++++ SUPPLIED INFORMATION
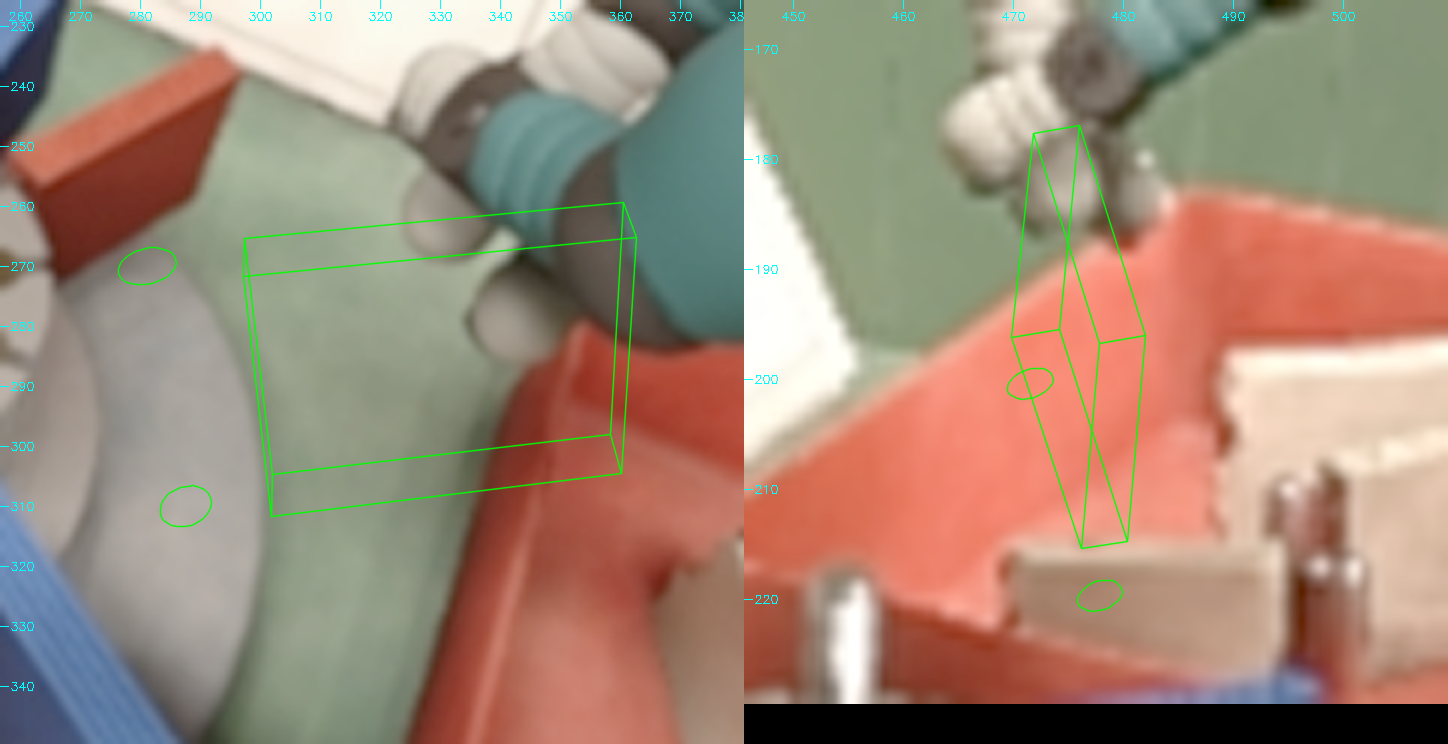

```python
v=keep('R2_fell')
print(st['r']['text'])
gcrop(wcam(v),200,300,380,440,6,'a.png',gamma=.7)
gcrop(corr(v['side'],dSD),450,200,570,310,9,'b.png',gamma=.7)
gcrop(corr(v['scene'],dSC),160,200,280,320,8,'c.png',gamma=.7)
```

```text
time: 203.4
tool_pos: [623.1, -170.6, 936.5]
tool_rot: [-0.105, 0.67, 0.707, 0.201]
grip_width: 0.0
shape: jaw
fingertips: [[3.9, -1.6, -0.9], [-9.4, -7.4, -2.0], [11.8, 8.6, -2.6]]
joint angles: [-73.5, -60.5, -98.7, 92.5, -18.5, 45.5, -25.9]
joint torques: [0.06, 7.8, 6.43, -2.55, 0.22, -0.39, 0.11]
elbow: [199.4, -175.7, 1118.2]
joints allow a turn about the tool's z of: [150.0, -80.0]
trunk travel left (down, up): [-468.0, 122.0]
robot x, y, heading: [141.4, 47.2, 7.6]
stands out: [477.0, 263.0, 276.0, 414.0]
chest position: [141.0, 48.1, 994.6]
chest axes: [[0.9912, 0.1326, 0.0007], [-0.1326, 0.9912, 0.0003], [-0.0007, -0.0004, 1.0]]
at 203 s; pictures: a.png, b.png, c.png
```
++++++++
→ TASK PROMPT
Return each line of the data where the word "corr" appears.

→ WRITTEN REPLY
gcrop(corr(v['side'],dSD),450,200,570,310,9,'b.png',gamma=.7)
gcrop(corr(v['scene'],dSC),160,200,280,320,8,'c.png',gamma=.7)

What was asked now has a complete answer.